Ce schéma d’activation cérébrale au fil du temps dans le cerveau de volontaires individuels reflète les résultats de recherches antérieures (voir Figure 3E dans Science DOI: 10.1126 / science.1113530) où Sakai et ses collaborateurs ont travaillé avec des enfants de 13 et 19 ans de langue japonaise. qui a appris l’anglais dans les leçons standard de l’école publique de Tokyo.
Six ans d’études semblaient permettre aux jeunes de 19 ans de comprendre suffisamment bien la langue seconde pour que les niveaux d’activation cérébrale soient réduits à des niveaux similaires à ceux de leur langue maternelle.
L’étude récente a confirmé ce même schéma de changements d’activation cérébrale en quelques mois, et non en quelques années, ce qui pourrait encourager quiconque cherche à apprendre une nouvelle langue à l’âge adulte.
«Nous avons tous le même cerveau humain, il nous est donc possible d’apprendre n’importe quel langage naturel.

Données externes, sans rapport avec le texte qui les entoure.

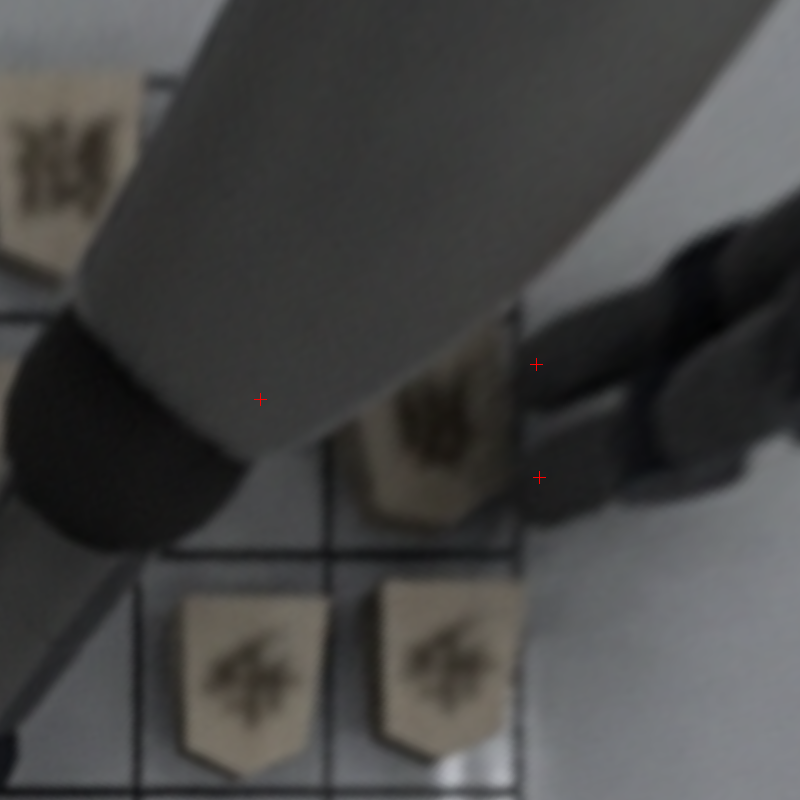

Nous devrions essayer d’échanger des idées dans plusieurs langues pour développer de meilleures compétences en communication, mais aussi pour mieux comprendre le monde – pour élargir notre vision des autres les gens et à propos de la société future », a déclaré Sakai.
La source:
Référence du journal:
Sakai, KL, et al. (2021) Modifications de l’activation cérébrale dépendant de la modalité induites par l’acquisition d’une langue seconde à l’étranger. Frontières en neurosciences comportementales. doi.org/10.3389/fnbeh.2021.631957.